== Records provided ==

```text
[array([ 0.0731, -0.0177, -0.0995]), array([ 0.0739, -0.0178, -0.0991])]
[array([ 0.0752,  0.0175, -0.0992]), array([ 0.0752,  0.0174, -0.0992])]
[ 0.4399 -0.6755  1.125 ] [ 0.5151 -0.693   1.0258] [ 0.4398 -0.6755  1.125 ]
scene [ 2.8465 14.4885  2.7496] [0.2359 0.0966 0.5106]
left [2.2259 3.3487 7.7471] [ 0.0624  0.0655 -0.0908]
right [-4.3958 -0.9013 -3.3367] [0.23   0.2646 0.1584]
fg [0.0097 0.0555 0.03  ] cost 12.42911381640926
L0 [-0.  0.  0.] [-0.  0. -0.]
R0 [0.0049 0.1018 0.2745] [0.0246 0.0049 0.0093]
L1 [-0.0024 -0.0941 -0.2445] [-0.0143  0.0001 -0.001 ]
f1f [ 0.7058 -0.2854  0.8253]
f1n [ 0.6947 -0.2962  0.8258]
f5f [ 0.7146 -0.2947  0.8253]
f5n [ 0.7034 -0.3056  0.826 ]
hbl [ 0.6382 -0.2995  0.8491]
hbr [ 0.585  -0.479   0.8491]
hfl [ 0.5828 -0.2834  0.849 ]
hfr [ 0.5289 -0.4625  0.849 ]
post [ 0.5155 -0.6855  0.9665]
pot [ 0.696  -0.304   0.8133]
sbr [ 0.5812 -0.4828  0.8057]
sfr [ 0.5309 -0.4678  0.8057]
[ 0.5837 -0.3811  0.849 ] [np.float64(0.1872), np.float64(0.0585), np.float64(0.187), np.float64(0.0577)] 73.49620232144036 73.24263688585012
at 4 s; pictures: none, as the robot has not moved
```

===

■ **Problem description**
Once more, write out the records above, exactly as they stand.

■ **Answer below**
```text
[array([ 0.0731, -0.0177, -0.0995]), array([ 0.0739, -0.0178, -0.0991])]
[array([ 0.0752,  0.0175, -0.0992]), array([ 0.0752,  0.0174, -0.0992])]
[ 0.4399 -0.6755  1.125 ] [ 0.5151 -0.693   1.0258] [ 0.4398 -0.6755  1.125 ]
scene [ 2.8465 14.4885  2.7496] [0.2359 0.0966 0.5106]
left [2.2259 3.3487 7.7471] [ 0.0624  0.0655 -0.0908]
right [-4.3958 -0.9013 -3.3367] [0.23   0.2646 0.1584]
fg [0.0097 0.0555 0.03  ] cost 12.42911381640926
L0 [-0.  0.  0.] [-0.  0. -0.]
R0 [0.0049 0.1018 0.2745] [0.0246 0.0049 0.0093]
L1 [-0.0024 -0.0941 -0.2445] [-0.0143  0.0001 -0.001 ]
f1f [ 0.7058 -0.2854  0.8253]
f1n [ 0.6947 -0.2962  0.8258]
f5f [ 0.7146 -0.2947  0.8253]
f5n [ 0.7034 -0.3056  0.826 ]
hbl [ 0.6382 -0.2995  0.8491]
hbr [ 0.585  -0.479   0.8491]
hfl [ 0.5828 -0.2834  0.849 ]
hfr [ 0.5289 -0.4625  0.849 ]
post [ 0.5155 -0.6855  0.9665]
pot [ 0.696  -0.304   0.8133]
sbr [ 0.5812 -0.4828  0.8057]
sfr [ 0.5309 -0.4678  0.8057]
[ 0.5837 -0.3811  0.849 ] [np.float64(0.1872), np.float64(0.0585), np.float64(0.187), np.float64(0.0577)] 73.49620232144036 73.24263688585012
at 4 s; pictures: none, as the robot has not moved
```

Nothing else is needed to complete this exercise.